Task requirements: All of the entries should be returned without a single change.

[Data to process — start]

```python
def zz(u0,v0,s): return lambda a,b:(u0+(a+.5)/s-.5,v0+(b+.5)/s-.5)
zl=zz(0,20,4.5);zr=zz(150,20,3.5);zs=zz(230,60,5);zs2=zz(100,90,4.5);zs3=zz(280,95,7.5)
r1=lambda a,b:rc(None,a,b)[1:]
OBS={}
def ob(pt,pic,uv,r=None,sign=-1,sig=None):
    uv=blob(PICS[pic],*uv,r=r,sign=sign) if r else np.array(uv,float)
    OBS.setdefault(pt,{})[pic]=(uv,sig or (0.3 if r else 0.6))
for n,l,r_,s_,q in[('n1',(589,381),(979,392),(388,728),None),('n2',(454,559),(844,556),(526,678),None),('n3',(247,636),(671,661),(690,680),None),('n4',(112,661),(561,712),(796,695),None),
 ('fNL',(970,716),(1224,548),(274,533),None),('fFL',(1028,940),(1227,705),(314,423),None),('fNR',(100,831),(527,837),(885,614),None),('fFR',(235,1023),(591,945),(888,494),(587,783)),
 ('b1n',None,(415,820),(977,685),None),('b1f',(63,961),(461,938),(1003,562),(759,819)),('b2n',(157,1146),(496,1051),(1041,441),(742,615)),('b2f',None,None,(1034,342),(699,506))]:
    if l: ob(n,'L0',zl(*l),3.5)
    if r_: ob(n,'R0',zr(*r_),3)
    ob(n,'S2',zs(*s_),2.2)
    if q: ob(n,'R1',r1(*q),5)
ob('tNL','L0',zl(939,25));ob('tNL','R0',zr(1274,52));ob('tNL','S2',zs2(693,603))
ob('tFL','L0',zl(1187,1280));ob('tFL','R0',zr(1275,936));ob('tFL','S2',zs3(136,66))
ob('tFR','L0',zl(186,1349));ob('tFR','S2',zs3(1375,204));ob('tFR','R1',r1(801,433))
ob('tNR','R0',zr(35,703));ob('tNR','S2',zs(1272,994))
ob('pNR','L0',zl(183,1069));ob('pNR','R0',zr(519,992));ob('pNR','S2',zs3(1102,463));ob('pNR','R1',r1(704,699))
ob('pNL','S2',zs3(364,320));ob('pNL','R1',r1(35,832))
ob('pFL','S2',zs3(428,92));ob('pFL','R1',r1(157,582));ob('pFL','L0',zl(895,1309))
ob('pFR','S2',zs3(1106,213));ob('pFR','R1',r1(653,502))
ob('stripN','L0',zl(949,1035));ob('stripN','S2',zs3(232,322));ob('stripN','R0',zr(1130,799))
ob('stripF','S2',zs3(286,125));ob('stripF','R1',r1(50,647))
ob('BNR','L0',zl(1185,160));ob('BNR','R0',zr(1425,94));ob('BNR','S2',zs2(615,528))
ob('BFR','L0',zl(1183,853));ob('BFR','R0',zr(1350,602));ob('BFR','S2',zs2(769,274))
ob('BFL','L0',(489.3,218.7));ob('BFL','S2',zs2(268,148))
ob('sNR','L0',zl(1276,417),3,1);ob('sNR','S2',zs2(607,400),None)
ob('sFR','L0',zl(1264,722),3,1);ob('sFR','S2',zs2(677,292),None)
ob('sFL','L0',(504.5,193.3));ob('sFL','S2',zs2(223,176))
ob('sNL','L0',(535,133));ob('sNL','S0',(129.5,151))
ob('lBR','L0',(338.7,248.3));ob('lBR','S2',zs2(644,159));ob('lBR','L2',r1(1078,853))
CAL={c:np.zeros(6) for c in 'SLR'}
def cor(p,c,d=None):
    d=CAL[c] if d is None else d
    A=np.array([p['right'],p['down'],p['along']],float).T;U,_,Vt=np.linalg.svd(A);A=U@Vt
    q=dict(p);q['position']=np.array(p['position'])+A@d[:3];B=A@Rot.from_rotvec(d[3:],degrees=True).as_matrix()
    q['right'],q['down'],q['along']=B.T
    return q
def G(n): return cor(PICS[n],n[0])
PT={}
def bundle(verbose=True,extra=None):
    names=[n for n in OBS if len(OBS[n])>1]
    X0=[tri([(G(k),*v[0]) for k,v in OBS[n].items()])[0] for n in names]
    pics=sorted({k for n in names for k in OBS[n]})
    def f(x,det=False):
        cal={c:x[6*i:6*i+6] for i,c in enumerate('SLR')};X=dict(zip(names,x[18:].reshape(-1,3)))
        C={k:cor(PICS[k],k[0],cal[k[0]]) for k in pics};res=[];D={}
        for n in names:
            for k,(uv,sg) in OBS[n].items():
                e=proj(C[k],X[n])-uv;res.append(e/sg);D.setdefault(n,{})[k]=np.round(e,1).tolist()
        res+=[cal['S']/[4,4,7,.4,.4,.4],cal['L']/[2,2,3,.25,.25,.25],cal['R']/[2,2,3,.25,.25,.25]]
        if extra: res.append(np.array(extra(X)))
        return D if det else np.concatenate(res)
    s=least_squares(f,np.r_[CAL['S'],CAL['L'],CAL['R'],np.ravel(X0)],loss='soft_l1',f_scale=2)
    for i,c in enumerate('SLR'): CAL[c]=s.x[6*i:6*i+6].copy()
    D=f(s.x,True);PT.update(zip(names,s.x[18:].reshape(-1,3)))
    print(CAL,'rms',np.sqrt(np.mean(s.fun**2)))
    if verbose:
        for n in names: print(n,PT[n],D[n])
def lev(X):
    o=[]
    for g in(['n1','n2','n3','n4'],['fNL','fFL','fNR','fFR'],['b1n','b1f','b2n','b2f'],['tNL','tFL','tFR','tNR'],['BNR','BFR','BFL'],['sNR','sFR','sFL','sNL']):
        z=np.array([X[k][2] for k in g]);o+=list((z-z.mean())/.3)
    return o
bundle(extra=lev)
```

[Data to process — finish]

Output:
```python
def zz(u0,v0,s): return lambda a,b:(u0+(a+.5)/s-.5,v0+(b+.5)/s-.5)
zl=zz(0,20,4.5);zr=zz(150,20,3.5);zs=zz(230,60,5);zs2=zz(100,90,4.5);zs3=zz(280,95,7.5)
r1=lambda a,b:rc(None,a,b)[1:]
OBS={}
def ob(pt,pic,uv,r=None,sign=-1,sig=None):
    uv=blob(PICS[pic],*uv,r=r,sign=sign) if r else np.array(uv,float)
    OBS.setdefault(pt,{})[pic]=(uv,sig or (0.3 if r else 0.6))
for n,l,r_,s_,q in[('n1',(589,381),(979,392),(388,728),None),('n2',(454,559),(844,556),(526,678),None),('n3',(247,636),(671,661),(690,680),None),('n4',(112,661),(561,712),(796,695),None),
 ('fNL',(970,716),(1224,548),(274,533),None),('fFL',(1028,940),(1227,705),(314,423),None),('fNR',(100,831),(527,837),(885,614),None),('fFR',(235,1023),(591,945),(888,494),(587,783)),
 ('b1n',None,(415,820),(977,685),None),('b1f',(63,961),(461,938),(1003,562),(759,819)),('b2n',(157,1146),(496,1051),(1041,441),(742,615)),('b2f',None,None,(1034,342),(699,506))]:
    if l: ob(n,'L0',zl(*l),3.5)
    if r_: ob(n,'R0',zr(*r_),3)
    ob(n,'S2',zs(*s_),2.2)
    if q: ob(n,'R1',r1(*q),5)
ob('tNL','L0',zl(939,25));ob('tNL','R0',zr(1274,52));ob('tNL','S2',zs2(693,603))
ob('tFL','L0',zl(1187,1280));ob('tFL','R0',zr(1275,936));ob('tFL','S2',zs3(136,66))
ob('tFR','L0',zl(186,1349));ob('tFR','S2',zs3(1375,204));ob('tFR','R1',r1(801,433))
ob('tNR','R0',zr(35,703));ob('tNR','S2',zs(1272,994))
ob('pNR','L0',zl(183,1069));ob('pNR','R0',zr(519,992));ob('pNR','S2',zs3(1102,463));ob('pNR','R1',r1(704,699))
ob('pNL','S2',zs3(364,320));ob('pNL','R1',r1(35,832))
ob('pFL','S2',zs3(428,92));ob('pFL','R1',r1(157,582));ob('pFL','L0',zl(895,1309))
ob('pFR','S2',zs3(1106,213));ob('pFR','R1',r1(653,502))
ob('stripN','L0',zl(949,1035));ob('stripN','S2',zs3(232,322));ob('stripN','R0',zr(1130,799))
ob('stripF','S2',zs3(286,125));ob('stripF','R1',r1(50,647))
ob('BNR','L0',zl(1185,160));ob('BNR','R0',zr(1425,94));ob('BNR','S2',zs2(615,528))
ob('BFR','L0',zl(1183,853));ob('BFR','R0',zr(1350,602));ob('BFR','S2',zs2(769,274))
ob('BFL','L0',(489.3,218.7));ob('BFL','S2',zs2(268,148))
ob('sNR','L0',zl(1276,417),3,1);ob('sNR','S2',zs2(607,400),None)
ob('sFR','L0',zl(1264,722),3,1);ob('sFR','S2',zs2(677,292),None)
ob('sFL','L0',(504.5,193.3));ob('sFL','S2',zs2(223,176))
ob('sNL','L0',(535,133));ob('sNL','S0',(129.5,151))
ob('lBR','L0',(338.7,248.3));ob('lBR','S2',zs2(644,159));ob('lBR','L2',r1(1078,853))
CAL={c:np.zeros(6) for c in 'SLR'}
def cor(p,c,d=None):
    d=CAL[c] if d is None else d
    A=np.array([p['right'],p['down'],p['along']],float).T;U,_,Vt=np.linalg.svd(A);A=U@Vt
    q=dict(p);q['position']=np.array(p['position'])+A@d[:3];B=A@Rot.from_rotvec(d[3:],degrees=True).as_matrix()
    q['right'],q['down'],q['along']=B.T
    return q
def G(n): return cor(PICS[n],n[0])
PT={}
def bundle(verbose=True,extra=None):
    names=[n for n in OBS if len(OBS[n])>1]
    X0=[tri([(G(k),*v[0]) for k,v in OBS[n].items()])[0] for n in names]
    pics=sorted({k for n in names for k in OBS[n]})
    def f(x,det=False):
        cal={c:x[6*i:6*i+6] for i,c in enumerate('SLR')};X=dict(zip(names,x[18:].reshape(-1,3)))
        C={k:cor(PICS[k],k[0],cal[k[0]]) for k in pics};res=[];D={}
        for n in names:
            for k,(uv,sg) in OBS[n].items():
                e=proj(C[k],X[n])-uv;res.append(e/sg);D.setdefault(n,{})[k]=np.round(e,1).tolist()
        res+=[cal['S']/[4,4,7,.4,.4,.4],cal['L']/[2,2,3,.25,.25,.25],cal['R']/[2,2,3,.25,.25,.25]]
        if extra: res.append(np.array(extra(X)))
        return D if det else np.concatenate(res)
    s=least_squares(f,np.r_[CAL['S'],CAL['L'],CAL['R'],np.ravel(X0)],loss='soft_l1',f_scale=2)
    for i,c in enumerate('SLR'): CAL[c]=s.x[6*i:6*i+6].copy()
    D=f(s.x,True);PT.update(zip(names,s.x[18:].reshape(-1,3)))
    print(CAL,'rms',np.sqrt(np.mean(s.fun**2)))
    if verbose:
        for n in names: print(n,PT[n],D[n])
def lev(X):
    o=[]
    for g in(['n1','n2','n3','n4'],['fNL','fFL','fNR','fFR'],['b1n','b1f','b2n','b2f'],['tNL','tFL','tFR','tNR'],['BNR','BFR','BFL'],['sNR','sFR','sFL','sNL']):
        z=np.array([X[k][2] for k in g]);o+=list((z-z.mean())/.3)
    return o
bundle(extra=lev)
```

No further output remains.